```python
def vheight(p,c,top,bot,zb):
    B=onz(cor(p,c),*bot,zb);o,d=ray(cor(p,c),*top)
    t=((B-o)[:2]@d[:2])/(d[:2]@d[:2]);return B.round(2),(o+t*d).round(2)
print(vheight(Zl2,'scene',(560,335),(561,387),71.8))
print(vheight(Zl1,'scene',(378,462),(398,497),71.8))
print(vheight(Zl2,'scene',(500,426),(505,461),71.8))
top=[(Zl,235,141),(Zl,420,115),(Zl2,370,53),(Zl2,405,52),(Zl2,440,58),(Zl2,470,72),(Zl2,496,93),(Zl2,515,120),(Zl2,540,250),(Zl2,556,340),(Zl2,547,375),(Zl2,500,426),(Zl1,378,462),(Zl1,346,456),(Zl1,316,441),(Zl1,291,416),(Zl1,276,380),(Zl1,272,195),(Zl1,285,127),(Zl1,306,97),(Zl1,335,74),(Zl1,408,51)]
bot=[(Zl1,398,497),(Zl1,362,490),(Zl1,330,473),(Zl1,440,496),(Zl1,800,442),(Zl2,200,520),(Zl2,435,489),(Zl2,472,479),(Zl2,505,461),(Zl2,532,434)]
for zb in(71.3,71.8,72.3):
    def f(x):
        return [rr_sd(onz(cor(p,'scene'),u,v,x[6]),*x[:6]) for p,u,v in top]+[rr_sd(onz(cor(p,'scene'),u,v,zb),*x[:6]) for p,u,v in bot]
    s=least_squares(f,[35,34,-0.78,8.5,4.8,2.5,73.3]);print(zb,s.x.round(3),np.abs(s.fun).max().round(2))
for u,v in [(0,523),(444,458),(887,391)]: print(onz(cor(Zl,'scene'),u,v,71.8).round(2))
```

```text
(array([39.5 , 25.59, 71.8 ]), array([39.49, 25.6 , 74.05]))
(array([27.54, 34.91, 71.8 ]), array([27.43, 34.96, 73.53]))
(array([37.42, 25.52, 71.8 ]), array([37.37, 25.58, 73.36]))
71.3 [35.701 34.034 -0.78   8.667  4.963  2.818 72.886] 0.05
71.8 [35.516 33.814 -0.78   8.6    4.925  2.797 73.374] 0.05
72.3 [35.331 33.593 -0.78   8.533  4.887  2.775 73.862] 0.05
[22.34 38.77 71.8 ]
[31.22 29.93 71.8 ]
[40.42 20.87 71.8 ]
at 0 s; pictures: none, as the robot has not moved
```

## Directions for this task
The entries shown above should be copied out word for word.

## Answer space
```python
def vheight(p,c,top,bot,zb):
    B=onz(cor(p,c),*bot,zb);o,d=ray(cor(p,c),*top)
    t=((B-o)[:2]@d[:2])/(d[:2]@d[:2]);return B.round(2),(o+t*d).round(2)
print(vheight(Zl2,'scene',(560,335),(561,387),71.8))
print(vheight(Zl1,'scene',(378,462),(398,497),71.8))
print(vheight(Zl2,'scene',(500,426),(505,461),71.8))
top=[(Zl,235,141),(Zl,420,115),(Zl2,370,53),(Zl2,405,52),(Zl2,440,58),(Zl2,470,72),(Zl2,496,93),(Zl2,515,120),(Zl2,540,250),(Zl2,556,340),(Zl2,547,375),(Zl2,500,426),(Zl1,378,462),(Zl1,346,456),(Zl1,316,441),(Zl1,291,416),(Zl1,276,380),(Zl1,272,195),(Zl1,285,127),(Zl1,306,97),(Zl1,335,74),(Zl1,408,51)]
bot=[(Zl1,398,497),(Zl1,362,490),(Zl1,330,473),(Zl1,440,496),(Zl1,800,442),(Zl2,200,520),(Zl2,435,489),(Zl2,472,479),(Zl2,505,461),(Zl2,532,434)]
for zb in(71.3,71.8,72.3):
    def f(x):
        return [rr_sd(onz(cor(p,'scene'),u,v,x[6]),*x[:6]) for p,u,v in top]+[rr_sd(onz(cor(p,'scene'),u,v,zb),*x[:6]) for p,u,v in bot]
    s=least_squares(f,[35,34,-0.78,8.5,4.8,2.5,73.3]);print(zb,s.x.round(3),np.abs(s.fun).max().round(2))
for u,v in [(0,523),(444,458),(887,391)]: print(onz(cor(Zl,'scene'),u,v,71.8).round(2))
```

```text
(array([39.5 , 25.59, 71.8 ]), array([39.49, 25.6 , 74.05]))
(array([27.54, 34.91, 71.8 ]), array([27.43, 34.96, 73.53]))
(array([37.42, 25.52, 71.8 ]), array([37.37, 25.58, 73.36]))
71.3 [35.701 34.034 -0.78   8.667  4.963  2.818 72.886] 0.05
71.8 [35.516 33.814 -0.78   8.6    4.925  2.797 73.374] 0.05
72.3 [35.331 33.593 -0.78   8.533  4.887  2.775 73.862] 0.05
[22.34 38.77 71.8 ]
[31.22 29.93 71.8 ]
[40.42 20.87 71.8 ]
at 0 s; pictures: none, as the robot has not moved
```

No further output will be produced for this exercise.